Plum District
- Website type: Electronic Commerce
- Founded: 2009
- Key people: Susan Kim CEO; Jennifer Nuckles [VP of Marketing & Merchandising]; Raul Vazquez;
- Website: PlumDistrict.com
- Commercial: Yes
- Registration: None
- Launched: March, 2010
- Current status: Active

= Plum District =

Plum District is headquartered in San Francisco and offers national deals in North America along with local deals in markets including Orange County, Los Angeles, New York City, San Diego, Denver, and San Francisco. In March 2011, Plum District was selected by Facebook as one of nine partners in its short-lived foray into daily deals. Plum District teamed with The Walt Disney Company to launch Disney Family Deals in July 2012.

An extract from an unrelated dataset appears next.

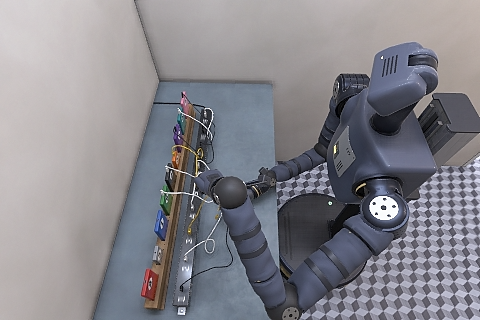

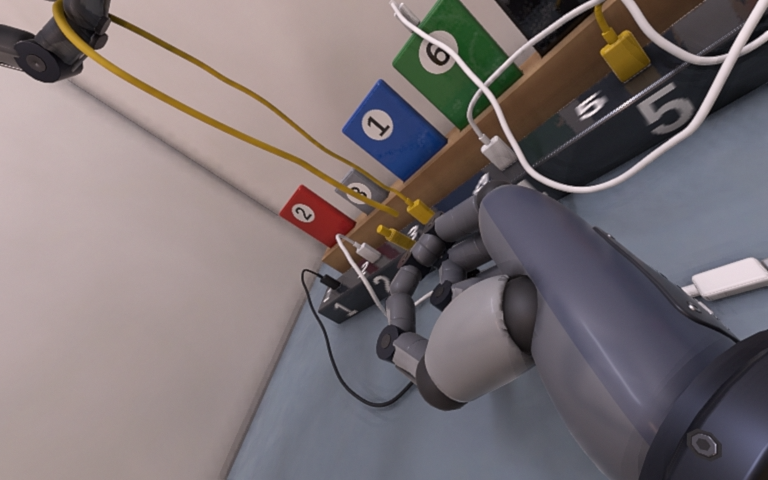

Founded by Megan Gardner, Susan Kim, who had been serving as interim CEO, permanently took control of the company in March 2013. Raul Vazquez, ex CEO of Walmart.com, joined the board of directors in December, 2011. Vazquez was named number 14 on Money Magazine's 40 under 40 list for 2010.

From its peak coverage in 27 metro areas, by August 2012 the company had undergone significant contraction, nearly 50%, and sustained several rounds of layoffs.

In July 2020, Plum District was acquired by Coupon Lawn.

==Funding==
In Series A funding, Plum District received $8.5M in funding from Kleiner Perkins Caufield & Byers and General Catalyst Partners, two top U.S. venture firms. Previous financing, also Series A, of $2.1M came from a collection of angel investors.

In December 2011, the company raised a combined $20 million from General Catalyst Partners, Kleiner Perkins, Comcast, and Duke University in Series C funding.

== Business model ==
Plum District introduces a distinct deal of the day in each of the local markets it serves. The deal is mailed or delivered electronically to local and national Plum District subscribers. Like all Deal Of The Day sites, Plum District's revenue is generated from affiliate marketing, advertising placements, and joint ventures with the merchants with whom they work.

== Acquisitions ==
The company acquired merchant loyalty business Chatterfly and New York based daily deal business DoodleDeals, in December 2011.

In 2013, Plum District acquired AngelPad-backed Spotivate, the first acquisition by then-new president Susan Kim.